SPECIFICATION Method and means for relieving edge stress in a running web This invention relates to improvements in web handling. It relates more particularly to a method and means for minimizing edge stress in a moving web.
When transporting web from a web supply to a web consuming machine such as a corrugator, the web is passed around various guide rollers to change its direction. For example, in a typical installation, web from a supply roll may travel through splicing apparatus which includes a festoon or web accumulator comprising fixed rollers and movable dancer rollers, the web being looped back and forth around these rollers so that a maximum amount of web storage may be provided in a minimum amount of space to facilitate splicing of the web. From the festoon, the web proceeds to the corrugator.
When web, particulariy relatively brittle web, is run under tension at a relatively high speed, tears tend to form at the edges of the web. These tears, of course, weaken the web and may precipitate a web break which requires the line to the corrugator to be shut down. It is believed that this edge damage phenomenon is caused by stress concentrations at either of the opposite edges of the web due to excessive tension applied to the web edge by the guide rollers around which the web is trained. When running web a selected a mount of tension (which may be as high as 2 5% of the tensile strength of the web) is imparted to the web by force-loading the festoon dancer rollers away from the fixed rollers so that the lateral position and speed of the web can be controlled along its course to the web consuming machine.The festoon rollers which actually apply the tension to the web are cylindrical across their entire lengths.

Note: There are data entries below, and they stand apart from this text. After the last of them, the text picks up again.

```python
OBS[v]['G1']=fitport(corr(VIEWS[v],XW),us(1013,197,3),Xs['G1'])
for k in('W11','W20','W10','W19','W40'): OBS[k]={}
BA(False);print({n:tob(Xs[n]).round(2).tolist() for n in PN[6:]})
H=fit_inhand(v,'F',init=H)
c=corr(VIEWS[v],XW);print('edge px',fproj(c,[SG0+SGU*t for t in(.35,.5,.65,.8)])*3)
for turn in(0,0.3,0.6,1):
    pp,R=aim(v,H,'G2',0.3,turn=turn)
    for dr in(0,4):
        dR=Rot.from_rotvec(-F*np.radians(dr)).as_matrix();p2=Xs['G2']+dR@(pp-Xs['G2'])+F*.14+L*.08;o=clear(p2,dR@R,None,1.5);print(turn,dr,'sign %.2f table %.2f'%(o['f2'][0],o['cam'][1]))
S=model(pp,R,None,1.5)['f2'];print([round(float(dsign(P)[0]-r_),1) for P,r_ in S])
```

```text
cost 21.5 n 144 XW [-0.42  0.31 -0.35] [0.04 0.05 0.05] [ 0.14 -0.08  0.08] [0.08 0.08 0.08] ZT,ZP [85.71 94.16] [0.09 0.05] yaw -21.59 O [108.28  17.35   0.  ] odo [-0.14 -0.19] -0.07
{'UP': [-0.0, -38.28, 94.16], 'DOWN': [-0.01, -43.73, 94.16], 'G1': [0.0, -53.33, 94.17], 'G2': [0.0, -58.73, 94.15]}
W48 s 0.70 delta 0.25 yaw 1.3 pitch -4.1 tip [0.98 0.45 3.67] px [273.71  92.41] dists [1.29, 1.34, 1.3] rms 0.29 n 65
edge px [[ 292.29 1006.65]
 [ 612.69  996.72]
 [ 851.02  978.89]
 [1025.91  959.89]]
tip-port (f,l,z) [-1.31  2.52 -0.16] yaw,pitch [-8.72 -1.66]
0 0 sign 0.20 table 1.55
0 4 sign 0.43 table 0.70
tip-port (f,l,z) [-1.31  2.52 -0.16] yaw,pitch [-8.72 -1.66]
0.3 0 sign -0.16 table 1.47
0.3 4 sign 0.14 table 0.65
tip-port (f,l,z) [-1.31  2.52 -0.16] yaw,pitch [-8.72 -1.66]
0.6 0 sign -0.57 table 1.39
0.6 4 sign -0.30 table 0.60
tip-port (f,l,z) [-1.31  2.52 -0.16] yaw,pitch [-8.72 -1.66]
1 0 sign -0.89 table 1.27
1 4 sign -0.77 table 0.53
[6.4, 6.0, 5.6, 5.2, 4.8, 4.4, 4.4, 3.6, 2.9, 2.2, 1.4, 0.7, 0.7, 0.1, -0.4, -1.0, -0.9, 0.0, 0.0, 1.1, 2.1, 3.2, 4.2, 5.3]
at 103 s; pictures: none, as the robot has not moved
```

However, the web is not tensioned uniformly across its entire width for various reasons. Usually due to the small amount of available space, the guide rollers are small in diameter compared to their length and they are tubular with relatively thin walls to minimize their inertia and thereby to minimize web tension upsets during web speed changes. As a consequence, the rollers deflect appreciably under web tension so that the web path at the center of the web is appreciably shorter then the paths at the edges of the web. Thus when the web is drawn tight across the entire length of the roller, the stresses on the edges of the web are appreciably greater than those at the web center. Indeed such roller deflection of this character can cause effective web strength reduction by a factor of two or even more.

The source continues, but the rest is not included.